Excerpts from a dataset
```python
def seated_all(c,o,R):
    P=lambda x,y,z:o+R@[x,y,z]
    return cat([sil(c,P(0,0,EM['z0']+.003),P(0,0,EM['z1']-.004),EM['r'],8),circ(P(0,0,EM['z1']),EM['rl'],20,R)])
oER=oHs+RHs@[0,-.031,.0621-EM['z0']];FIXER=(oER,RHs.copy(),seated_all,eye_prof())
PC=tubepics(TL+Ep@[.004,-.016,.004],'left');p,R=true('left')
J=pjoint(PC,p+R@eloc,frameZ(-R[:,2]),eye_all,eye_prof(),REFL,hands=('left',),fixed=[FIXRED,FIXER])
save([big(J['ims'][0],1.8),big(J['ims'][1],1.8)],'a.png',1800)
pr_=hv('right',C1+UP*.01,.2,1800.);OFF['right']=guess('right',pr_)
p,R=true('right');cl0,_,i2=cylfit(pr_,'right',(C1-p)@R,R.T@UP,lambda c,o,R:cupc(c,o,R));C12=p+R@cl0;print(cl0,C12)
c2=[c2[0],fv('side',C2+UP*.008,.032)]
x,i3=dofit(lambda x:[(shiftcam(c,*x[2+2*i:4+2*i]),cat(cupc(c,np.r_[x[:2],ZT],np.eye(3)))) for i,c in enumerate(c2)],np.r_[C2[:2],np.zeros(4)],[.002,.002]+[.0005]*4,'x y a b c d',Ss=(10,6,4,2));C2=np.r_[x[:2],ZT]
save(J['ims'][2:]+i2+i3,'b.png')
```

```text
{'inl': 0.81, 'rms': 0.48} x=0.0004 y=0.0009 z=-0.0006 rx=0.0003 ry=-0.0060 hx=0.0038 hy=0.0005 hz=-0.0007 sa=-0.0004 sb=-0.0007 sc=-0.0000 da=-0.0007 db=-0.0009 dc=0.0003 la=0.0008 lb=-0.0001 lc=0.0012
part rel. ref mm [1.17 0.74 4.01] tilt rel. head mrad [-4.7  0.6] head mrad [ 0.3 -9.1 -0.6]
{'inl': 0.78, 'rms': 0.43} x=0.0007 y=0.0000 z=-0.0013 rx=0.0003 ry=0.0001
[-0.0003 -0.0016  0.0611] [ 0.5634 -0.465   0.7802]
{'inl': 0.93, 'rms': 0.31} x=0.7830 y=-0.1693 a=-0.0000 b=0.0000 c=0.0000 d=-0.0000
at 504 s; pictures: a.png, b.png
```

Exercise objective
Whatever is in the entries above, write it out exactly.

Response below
```python
def seated_all(c,o,R):
    P=lambda x,y,z:o+R@[x,y,z]
    return cat([sil(c,P(0,0,EM['z0']+.003),P(0,0,EM['z1']-.004),EM['r'],8),circ(P(0,0,EM['z1']),EM['rl'],20,R)])
oER=oHs+RHs@[0,-.031,.0621-EM['z0']];FIXER=(oER,RHs.copy(),seated_all,eye_prof())
PC=tubepics(TL+Ep@[.004,-.016,.004],'left');p,R=true('left')
J=pjoint(PC,p+R@eloc,frameZ(-R[:,2]),eye_all,eye_prof(),REFL,hands=('left',),fixed=[FIXRED,FIXER])
save([big(J['ims'][0],1.8),big(J['ims'][1],1.8)],'a.png',1800)
pr_=hv('right',C1+UP*.01,.2,1800.);OFF['right']=guess('right',pr_)
p,R=true('right');cl0,_,i2=cylfit(pr_,'right',(C1-p)@R,R.T@UP,lambda c,o,R:cupc(c,o,R));C12=p+R@cl0;print(cl0,C12)
c2=[c2[0],fv('side',C2+UP*.008,.032)]
x,i3=dofit(lambda x:[(shiftcam(c,*x[2+2*i:4+2*i]),cat(cupc(c,np.r_[x[:2],ZT],np.eye(3)))) for i,c in enumerate(c2)],np.r_[C2[:2],np.zeros(4)],[.002,.002]+[.0005]*4,'x y a b c d',Ss=(10,6,4,2));C2=np.r_[x[:2],ZT]
save(J['ims'][2:]+i2+i3,'b.png')
```

```text
{'inl': 0.81, 'rms': 0.48} x=0.0004 y=0.0009 z=-0.0006 rx=0.0003 ry=-0.0060 hx=0.0038 hy=0.0005 hz=-0.0007 sa=-0.0004 sb=-0.0007 sc=-0.0000 da=-0.0007 db=-0.0009 dc=0.0003 la=0.0008 lb=-0.0001 lc=0.0012
part rel. ref mm [1.17 0.74 4.01] tilt rel. head mrad [-4.7  0.6] head mrad [ 0.3 -9.1 -0.6]
{'inl': 0.78, 'rms': 0.43} x=0.0007 y=0.0000 z=-0.0013 rx=0.0003 ry=0.0001
[-0.0003 -0.0016  0.0611] [ 0.5634 -0.465   0.7802]
{'inl': 0.93, 'rms': 0.31} x=0.7830 y=-0.1693 a=-0.0000 b=0.0000 c=0.0000 d=-0.0000
at 504 s; pictures: a.png, b.png
```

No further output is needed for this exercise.